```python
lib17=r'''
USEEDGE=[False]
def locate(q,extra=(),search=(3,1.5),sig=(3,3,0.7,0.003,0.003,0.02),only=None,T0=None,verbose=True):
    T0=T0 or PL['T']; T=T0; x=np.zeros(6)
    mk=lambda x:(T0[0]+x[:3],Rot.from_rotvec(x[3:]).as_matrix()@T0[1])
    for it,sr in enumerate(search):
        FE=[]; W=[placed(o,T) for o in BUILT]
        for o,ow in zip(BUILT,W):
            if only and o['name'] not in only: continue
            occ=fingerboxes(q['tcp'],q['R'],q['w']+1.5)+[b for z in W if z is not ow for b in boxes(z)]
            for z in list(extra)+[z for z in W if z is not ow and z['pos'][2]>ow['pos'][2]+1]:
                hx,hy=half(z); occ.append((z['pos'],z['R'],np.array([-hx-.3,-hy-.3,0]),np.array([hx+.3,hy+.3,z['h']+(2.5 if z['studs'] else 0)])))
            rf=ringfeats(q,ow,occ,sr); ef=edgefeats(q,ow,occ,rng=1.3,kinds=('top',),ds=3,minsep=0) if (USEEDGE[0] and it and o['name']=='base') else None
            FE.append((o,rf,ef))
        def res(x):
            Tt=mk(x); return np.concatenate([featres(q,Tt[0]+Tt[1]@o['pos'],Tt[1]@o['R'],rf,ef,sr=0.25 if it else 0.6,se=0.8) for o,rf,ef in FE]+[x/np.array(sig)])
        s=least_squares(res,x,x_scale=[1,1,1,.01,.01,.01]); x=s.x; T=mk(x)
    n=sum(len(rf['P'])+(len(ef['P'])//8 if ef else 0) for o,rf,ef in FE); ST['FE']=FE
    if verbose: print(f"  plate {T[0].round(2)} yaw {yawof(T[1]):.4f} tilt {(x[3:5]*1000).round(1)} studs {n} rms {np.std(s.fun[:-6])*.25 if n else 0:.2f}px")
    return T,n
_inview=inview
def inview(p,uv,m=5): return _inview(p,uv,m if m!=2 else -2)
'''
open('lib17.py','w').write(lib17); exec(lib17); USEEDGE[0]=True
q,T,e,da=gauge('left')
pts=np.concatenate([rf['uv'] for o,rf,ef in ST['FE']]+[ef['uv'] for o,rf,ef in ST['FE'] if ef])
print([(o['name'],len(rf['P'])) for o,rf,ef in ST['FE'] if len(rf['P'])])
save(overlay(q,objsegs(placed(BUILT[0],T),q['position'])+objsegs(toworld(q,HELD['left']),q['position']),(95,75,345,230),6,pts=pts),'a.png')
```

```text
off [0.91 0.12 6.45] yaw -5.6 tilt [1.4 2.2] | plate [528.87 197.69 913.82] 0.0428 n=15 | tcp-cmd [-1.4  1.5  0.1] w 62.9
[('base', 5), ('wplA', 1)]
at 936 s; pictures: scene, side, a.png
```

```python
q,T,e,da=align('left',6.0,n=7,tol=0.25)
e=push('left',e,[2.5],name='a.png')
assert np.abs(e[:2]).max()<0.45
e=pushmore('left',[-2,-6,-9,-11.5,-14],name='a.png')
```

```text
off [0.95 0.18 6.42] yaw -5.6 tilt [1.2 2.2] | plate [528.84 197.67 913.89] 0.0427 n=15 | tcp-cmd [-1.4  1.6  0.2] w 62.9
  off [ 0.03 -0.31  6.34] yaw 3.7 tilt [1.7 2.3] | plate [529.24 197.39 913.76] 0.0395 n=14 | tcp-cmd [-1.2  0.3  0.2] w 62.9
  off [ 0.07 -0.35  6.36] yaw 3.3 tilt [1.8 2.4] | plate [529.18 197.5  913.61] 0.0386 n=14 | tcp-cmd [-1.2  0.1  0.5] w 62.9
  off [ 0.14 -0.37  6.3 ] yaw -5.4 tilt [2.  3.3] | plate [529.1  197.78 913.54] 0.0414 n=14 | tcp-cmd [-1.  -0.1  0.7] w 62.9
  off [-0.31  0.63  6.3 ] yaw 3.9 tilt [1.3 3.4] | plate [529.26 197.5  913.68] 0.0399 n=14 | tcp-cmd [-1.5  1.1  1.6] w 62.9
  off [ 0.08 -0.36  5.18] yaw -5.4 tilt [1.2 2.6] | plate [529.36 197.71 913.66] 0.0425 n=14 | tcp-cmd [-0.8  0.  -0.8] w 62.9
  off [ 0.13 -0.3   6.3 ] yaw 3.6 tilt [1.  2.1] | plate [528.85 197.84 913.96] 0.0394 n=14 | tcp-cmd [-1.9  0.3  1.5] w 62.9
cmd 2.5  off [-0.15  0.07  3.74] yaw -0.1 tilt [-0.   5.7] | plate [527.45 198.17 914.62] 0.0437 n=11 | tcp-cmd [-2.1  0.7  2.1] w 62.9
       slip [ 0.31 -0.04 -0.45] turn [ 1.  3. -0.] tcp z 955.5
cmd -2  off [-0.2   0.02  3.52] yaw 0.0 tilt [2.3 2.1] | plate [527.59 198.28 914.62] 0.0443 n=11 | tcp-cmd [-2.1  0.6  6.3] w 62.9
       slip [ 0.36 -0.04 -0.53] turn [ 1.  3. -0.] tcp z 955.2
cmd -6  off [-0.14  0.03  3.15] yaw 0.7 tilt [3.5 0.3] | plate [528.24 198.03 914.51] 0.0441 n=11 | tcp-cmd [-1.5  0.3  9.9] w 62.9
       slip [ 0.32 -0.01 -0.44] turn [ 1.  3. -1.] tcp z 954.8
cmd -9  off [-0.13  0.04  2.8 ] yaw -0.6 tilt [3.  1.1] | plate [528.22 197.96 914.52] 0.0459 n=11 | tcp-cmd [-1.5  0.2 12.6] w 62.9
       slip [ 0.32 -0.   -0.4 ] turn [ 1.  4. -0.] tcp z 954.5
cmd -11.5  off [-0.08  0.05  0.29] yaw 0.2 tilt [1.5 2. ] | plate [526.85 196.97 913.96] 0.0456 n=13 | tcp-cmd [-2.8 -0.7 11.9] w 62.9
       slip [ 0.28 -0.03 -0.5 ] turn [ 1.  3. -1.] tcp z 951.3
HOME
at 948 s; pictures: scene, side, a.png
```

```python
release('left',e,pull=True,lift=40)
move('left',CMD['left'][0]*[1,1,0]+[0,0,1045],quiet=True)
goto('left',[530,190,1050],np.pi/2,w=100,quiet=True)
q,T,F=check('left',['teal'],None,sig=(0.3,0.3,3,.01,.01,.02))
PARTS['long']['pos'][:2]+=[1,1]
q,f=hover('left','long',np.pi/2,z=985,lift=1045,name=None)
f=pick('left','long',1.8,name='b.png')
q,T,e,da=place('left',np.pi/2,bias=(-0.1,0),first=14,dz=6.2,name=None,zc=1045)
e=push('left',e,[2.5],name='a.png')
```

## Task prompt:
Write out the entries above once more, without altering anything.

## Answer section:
```python
lib17=r'''
USEEDGE=[False]
def locate(q,extra=(),search=(3,1.5),sig=(3,3,0.7,0.003,0.003,0.02),only=None,T0=None,verbose=True):
    T0=T0 or PL['T']; T=T0; x=np.zeros(6)
    mk=lambda x:(T0[0]+x[:3],Rot.from_rotvec(x[3:]).as_matrix()@T0[1])
    for it,sr in enumerate(search):
        FE=[]; W=[placed(o,T) for o in BUILT]
        for o,ow in zip(BUILT,W):
            if only and o['name'] not in only: continue
            occ=fingerboxes(q['tcp'],q['R'],q['w']+1.5)+[b for z in W if z is not ow for b in boxes(z)]
            for z in list(extra)+[z for z in W if z is not ow and z['pos'][2]>ow['pos'][2]+1]:
                hx,hy=half(z); occ.append((z['pos'],z['R'],np.array([-hx-.3,-hy-.3,0]),np.array([hx+.3,hy+.3,z['h']+(2.5 if z['studs'] else 0)])))
            rf=ringfeats(q,ow,occ,sr); ef=edgefeats(q,ow,occ,rng=1.3,kinds=('top',),ds=3,minsep=0) if (USEEDGE[0] and it and o['name']=='base') else None
            FE.append((o,rf,ef))
        def res(x):
            Tt=mk(x); return np.concatenate([featres(q,Tt[0]+Tt[1]@o['pos'],Tt[1]@o['R'],rf,ef,sr=0.25 if it else 0.6,se=0.8) for o,rf,ef in FE]+[x/np.array(sig)])
        s=least_squares(res,x,x_scale=[1,1,1,.01,.01,.01]); x=s.x; T=mk(x)
    n=sum(len(rf['P'])+(len(ef['P'])//8 if ef else 0) for o,rf,ef in FE); ST['FE']=FE
    if verbose: print(f"  plate {T[0].round(2)} yaw {yawof(T[1]):.4f} tilt {(x[3:5]*1000).round(1)} studs {n} rms {np.std(s.fun[:-6])*.25 if n else 0:.2f}px")
    return T,n
_inview=inview
def inview(p,uv,m=5): return _inview(p,uv,m if m!=2 else -2)
'''
open('lib17.py','w').write(lib17); exec(lib17); USEEDGE[0]=True
q,T,e,da=gauge('left')
pts=np.concatenate([rf['uv'] for o,rf,ef in ST['FE']]+[ef['uv'] for o,rf,ef in ST['FE'] if ef])
print([(o['name'],len(rf['P'])) for o,rf,ef in ST['FE'] if len(rf['P'])])
save(overlay(q,objsegs(placed(BUILT[0],T),q['position'])+objsegs(toworld(q,HELD['left']),q['position']),(95,75,345,230),6,pts=pts),'a.png')
```

```text
off [0.91 0.12 6.45] yaw -5.6 tilt [1.4 2.2] | plate [528.87 197.69 913.82] 0.0428 n=15 | tcp-cmd [-1.4  1.5  0.1] w 62.9
[('base', 5), ('wplA', 1)]
at 936 s; pictures: scene, side, a.png
```

```python
q,T,e,da=align('left',6.0,n=7,tol=0.25)
e=push('left',e,[2.5],name='a.png')
assert np.abs(e[:2]).max()<0.45
e=pushmore('left',[-2,-6,-9,-11.5,-14],name='a.png')
```

```text
off [0.95 0.18 6.42] yaw -5.6 tilt [1.2 2.2] | plate [528.84 197.67 913.89] 0.0427 n=15 | tcp-cmd [-1.4  1.6  0.2] w 62.9
  off [ 0.03 -0.31  6.34] yaw 3.7 tilt [1.7 2.3] | plate [529.24 197.39 913.76] 0.0395 n=14 | tcp-cmd [-1.2  0.3  0.2] w 62.9
  off [ 0.07 -0.35  6.36] yaw 3.3 tilt [1.8 2.4] | plate [529.18 197.5  913.61] 0.0386 n=14 | tcp-cmd [-1.2  0.1  0.5] w 62.9
  off [ 0.14 -0.37  6.3 ] yaw -5.4 tilt [2.  3.3] | plate [529.1  197.78 913.54] 0.0414 n=14 | tcp-cmd [-1.  -0.1  0.7] w 62.9
  off [-0.31  0.63  6.3 ] yaw 3.9 tilt [1.3 3.4] | plate [529.26 197.5  913.68] 0.0399 n=14 | tcp-cmd [-1.5  1.1  1.6] w 62.9
  off [ 0.08 -0.36  5.18] yaw -5.4 tilt [1.2 2.6] | plate [529.36 197.71 913.66] 0.0425 n=14 | tcp-cmd [-0.8  0.  -0.8] w 62.9
  off [ 0.13 -0.3   6.3 ] yaw 3.6 tilt [1.  2.1] | plate [528.85 197.84 913.96] 0.0394 n=14 | tcp-cmd [-1.9  0.3  1.5] w 62.9
cmd 2.5  off [-0.15  0.07  3.74] yaw -0.1 tilt [-0.   5.7] | plate [527.45 198.17 914.62] 0.0437 n=11 | tcp-cmd [-2.1  0.7  2.1] w 62.9
       slip [ 0.31 -0.04 -0.45] turn [ 1.  3. -0.] tcp z 955.5
cmd -2  off [-0.2   0.02  3.52] yaw 0.0 tilt [2.3 2.1] | plate [527.59 198.28 914.62] 0.0443 n=11 | tcp-cmd [-2.1  0.6  6.3] w 62.9
       slip [ 0.36 -0.04 -0.53] turn [ 1.  3. -0.] tcp z 955.2
cmd -6  off [-0.14  0.03  3.15] yaw 0.7 tilt [3.5 0.3] | plate [528.24 198.03 914.51] 0.0441 n=11 | tcp-cmd [-1.5  0.3  9.9] w 62.9
       slip [ 0.32 -0.01 -0.44] turn [ 1.  3. -1.] tcp z 954.8
cmd -9  off [-0.13  0.04  2.8 ] yaw -0.6 tilt [3.  1.1] | plate [528.22 197.96 914.52] 0.0459 n=11 | tcp-cmd [-1.5  0.2 12.6] w 62.9
       slip [ 0.32 -0.   -0.4 ] turn [ 1.  4. -0.] tcp z 954.5
cmd -11.5  off [-0.08  0.05  0.29] yaw 0.2 tilt [1.5 2. ] | plate [526.85 196.97 913.96] 0.0456 n=13 | tcp-cmd [-2.8 -0.7 11.9] w 62.9
       slip [ 0.28 -0.03 -0.5 ] turn [ 1.  3. -1.] tcp z 951.3
HOME
at 948 s; pictures: scene, side, a.png
```

```python
release('left',e,pull=True,lift=40)
move('left',CMD['left'][0]*[1,1,0]+[0,0,1045],quiet=True)
goto('left',[530,190,1050],np.pi/2,w=100,quiet=True)
q,T,F=check('left',['teal'],None,sig=(0.3,0.3,3,.01,.01,.02))
PARTS['long']['pos'][:2]+=[1,1]
q,f=hover('left','long',np.pi/2,z=985,lift=1045,name=None)
f=pick('left','long',1.8,name='b.png')
q,T,e,da=place('left',np.pi/2,bias=(-0.1,0),first=14,dz=6.2,name=None,zc=1045)
e=push('left',e,[2.5],name='a.png')
```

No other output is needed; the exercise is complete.